Green MEP and economist Molly Scott Cato today sounded a warning over the so called ‘carbon bubble’ at a conference in Frankfurt on consumer protection, financial stability and crisis prevention. The warning comes at a time when carbon divestment is gaining momentum and European institutions are beginning to heed advise from Greens in Europe on the threats of over-valued fossil fuel assets.

Last year Greens in Europe produced a detailed study into the money trail behind the carbon bubble. The report concluded that with carbon assets in Europe valued at over €1 trillion, a number of financial institutions and EU Member States are at risk, including a number of sizeable pension funds in the UK. Following correspondence with Green MEPs, European Central Bank President, Mario Draghi, has requested The European Systemic Risk Board discuss issues raised by the report.

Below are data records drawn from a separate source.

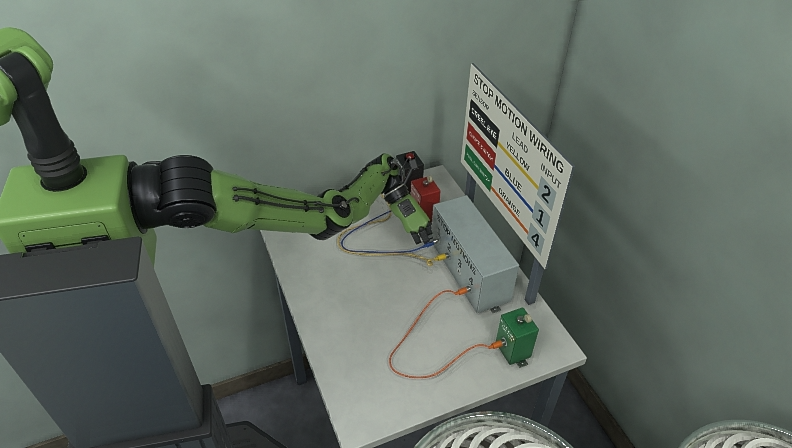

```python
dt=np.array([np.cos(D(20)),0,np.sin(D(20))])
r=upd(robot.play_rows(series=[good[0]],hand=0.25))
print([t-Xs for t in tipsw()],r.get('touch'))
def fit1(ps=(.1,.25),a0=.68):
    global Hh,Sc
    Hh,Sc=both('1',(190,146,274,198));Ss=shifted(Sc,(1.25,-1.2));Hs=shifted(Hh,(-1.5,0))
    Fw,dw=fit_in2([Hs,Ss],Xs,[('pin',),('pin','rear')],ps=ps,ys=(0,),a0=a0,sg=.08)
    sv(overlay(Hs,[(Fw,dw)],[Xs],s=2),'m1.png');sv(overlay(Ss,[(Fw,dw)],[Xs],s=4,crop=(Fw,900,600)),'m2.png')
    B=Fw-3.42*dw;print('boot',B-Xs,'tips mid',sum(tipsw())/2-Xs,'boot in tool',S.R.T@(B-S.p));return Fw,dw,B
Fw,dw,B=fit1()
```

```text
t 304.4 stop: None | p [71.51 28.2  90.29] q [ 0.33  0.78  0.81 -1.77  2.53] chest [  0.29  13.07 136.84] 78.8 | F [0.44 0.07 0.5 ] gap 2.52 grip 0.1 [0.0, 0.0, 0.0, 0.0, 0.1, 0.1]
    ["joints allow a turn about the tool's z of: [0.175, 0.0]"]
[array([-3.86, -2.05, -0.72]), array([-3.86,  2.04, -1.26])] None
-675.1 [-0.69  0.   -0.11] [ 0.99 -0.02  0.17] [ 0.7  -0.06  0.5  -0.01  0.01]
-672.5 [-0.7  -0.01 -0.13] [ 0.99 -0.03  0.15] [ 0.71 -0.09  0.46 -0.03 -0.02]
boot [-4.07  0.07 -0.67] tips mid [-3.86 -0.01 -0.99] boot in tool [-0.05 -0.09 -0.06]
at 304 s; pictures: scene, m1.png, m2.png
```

Molly Scott Cato told the conference today in Frankfurt:

The response to climate change and shift towards renewables is powering divestment from fossil fuels and the downgrading of fossil-related assets. This means that many companies in whom investments are made are considerably over-valued because they hold stranded assets. Although the movement for carbon divestment is only just gaining momentum we can certainly expect to see it expand over the next decades. We need to find ways to set these assets on a gentle downward trajectory while boosting investments in cleaner technology and energy saving so as to avoid systemic instability.”